—¡Vamos viejas, moveos, joder! —gritaba el imberbe guardia civil— ¡Seréis putas, caguendiós!, ¡y no me habléis en arañol, coño!
Debía de ser uno de los primeros destinos que tenía, el norte de África, y quería demostrar su autoridad, pero el odio contra las mujeres ya lo traía de fábrica. Se le notaba.

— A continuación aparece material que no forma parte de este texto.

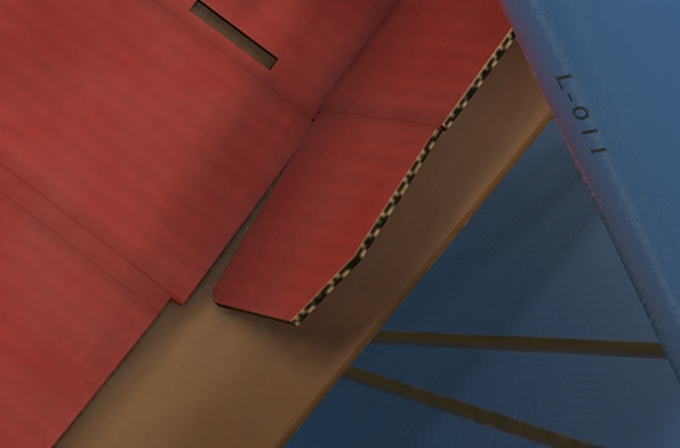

Venían todas juntas en fila india, una Santa Compaña de bultos y grandes paquetes, en silencio. Guardaban energías para la batalla que se avecinaba: cruzar la frontera. Sus pasos acompasados y el sudor las hacía parecer mulas bajo el sol, supongo que de ahí les viene el nombre. Eran visibles desde lejos, como si fueran una recua levantando polvo. Sus caras morenas y cansadas, tapadas algunas y vestidas de oscuro la mayoría. Casi todas con su hiyab.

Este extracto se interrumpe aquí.